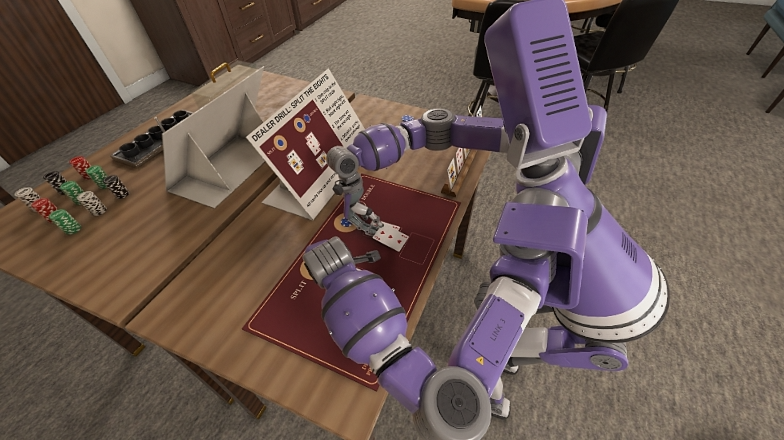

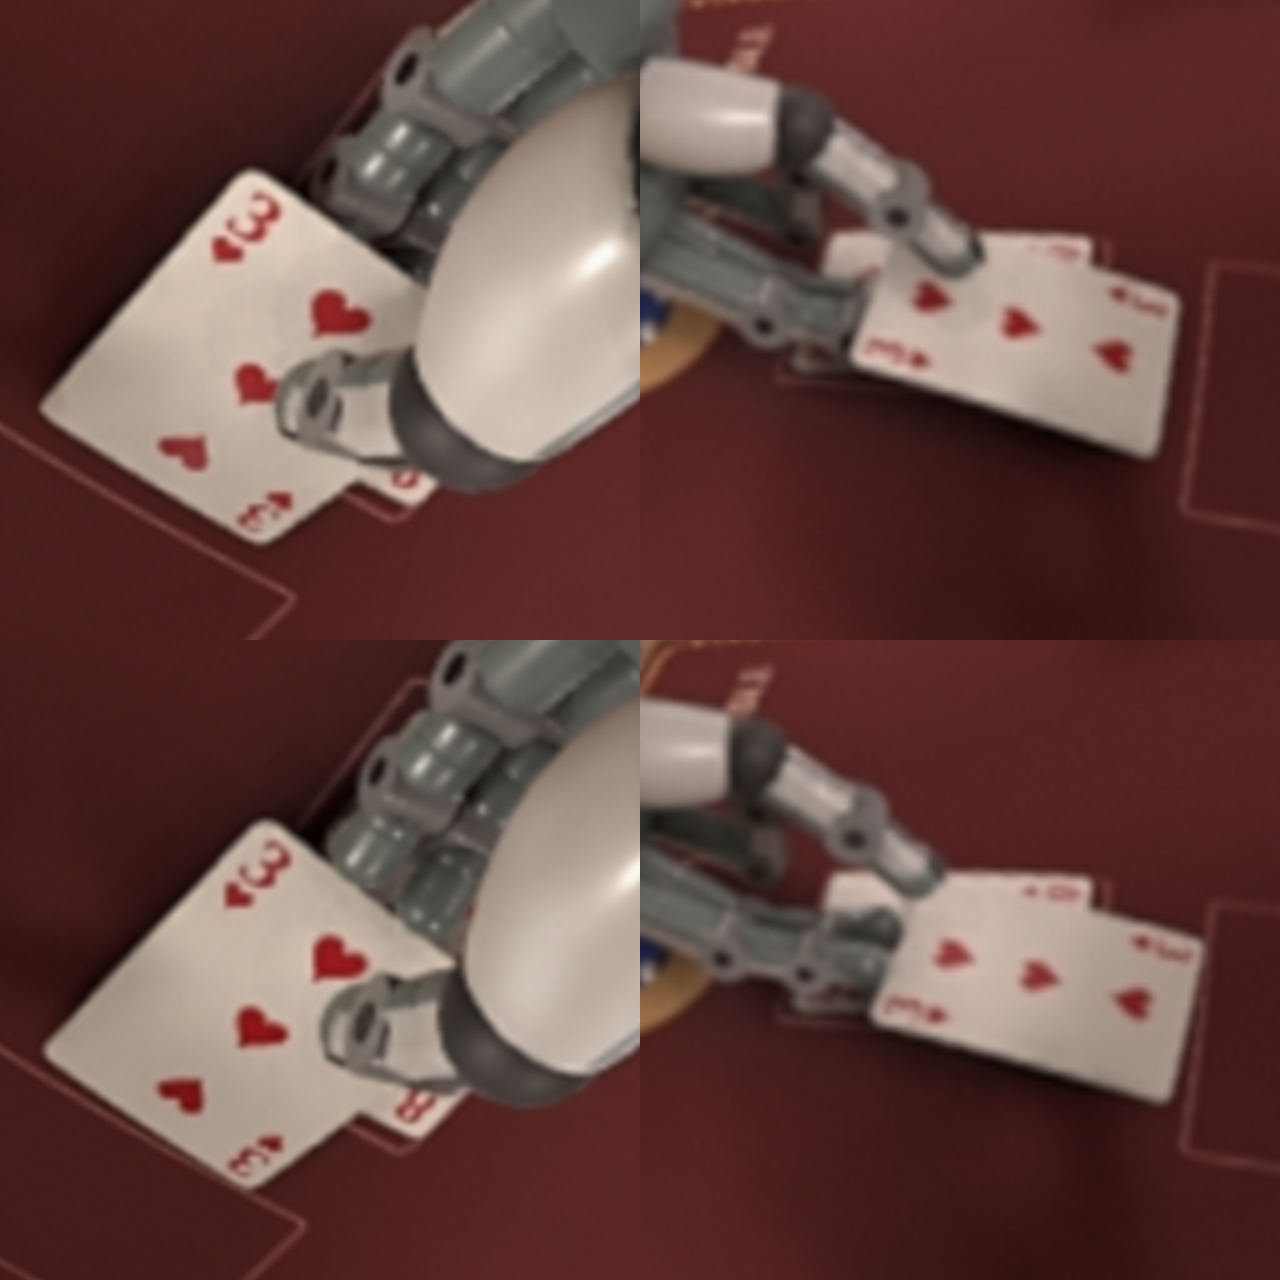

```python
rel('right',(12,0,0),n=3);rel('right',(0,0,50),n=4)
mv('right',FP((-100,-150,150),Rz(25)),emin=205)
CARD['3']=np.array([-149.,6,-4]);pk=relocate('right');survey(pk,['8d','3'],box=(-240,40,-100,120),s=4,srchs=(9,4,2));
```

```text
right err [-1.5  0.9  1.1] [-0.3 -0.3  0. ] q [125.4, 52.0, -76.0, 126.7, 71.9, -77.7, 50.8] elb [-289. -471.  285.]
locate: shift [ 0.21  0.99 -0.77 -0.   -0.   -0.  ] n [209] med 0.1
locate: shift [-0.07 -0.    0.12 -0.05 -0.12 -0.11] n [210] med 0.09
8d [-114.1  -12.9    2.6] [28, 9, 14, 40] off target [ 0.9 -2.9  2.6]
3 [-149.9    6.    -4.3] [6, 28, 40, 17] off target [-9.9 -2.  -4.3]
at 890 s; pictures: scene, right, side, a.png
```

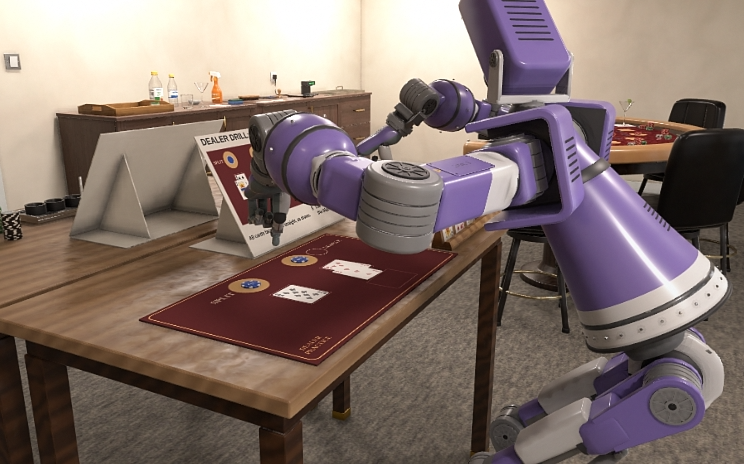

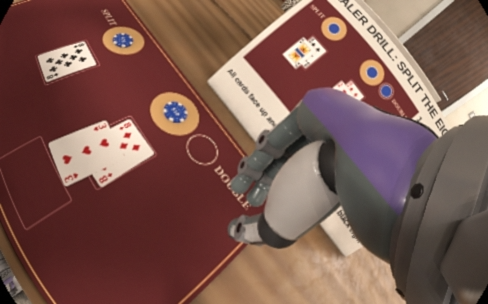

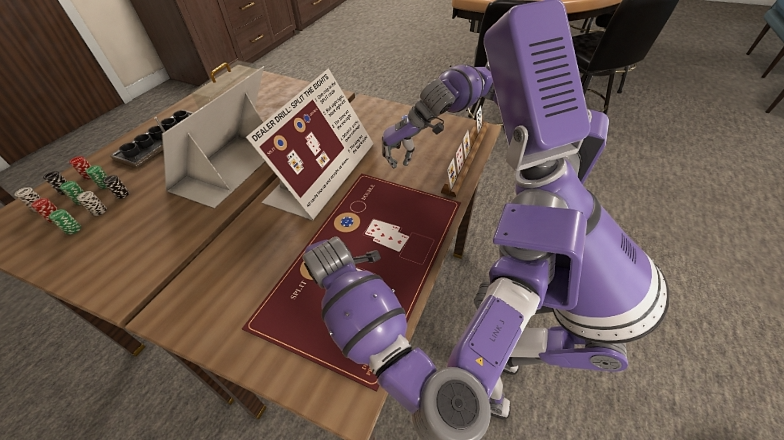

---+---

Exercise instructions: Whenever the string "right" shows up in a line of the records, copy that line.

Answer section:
rel('right',(12,0,0),n=3);rel('right',(0,0,50),n=4)
mv('right',FP((-100,-150,150),Rz(25)),emin=205)
CARD['3']=np.array([-149.,6,-4]);pk=relocate('right');survey(pk,['8d','3'],box=(-240,40,-100,120),s=4,srchs=(9,4,2));
right err [-1.5  0.9  1.1] [-0.3 -0.3  0. ] q [125.4, 52.0, -76.0, 126.7, 71.9, -77.7, 50.8] elb [-289. -471.  285.]
at 890 s; pictures: scene, right, side, a.png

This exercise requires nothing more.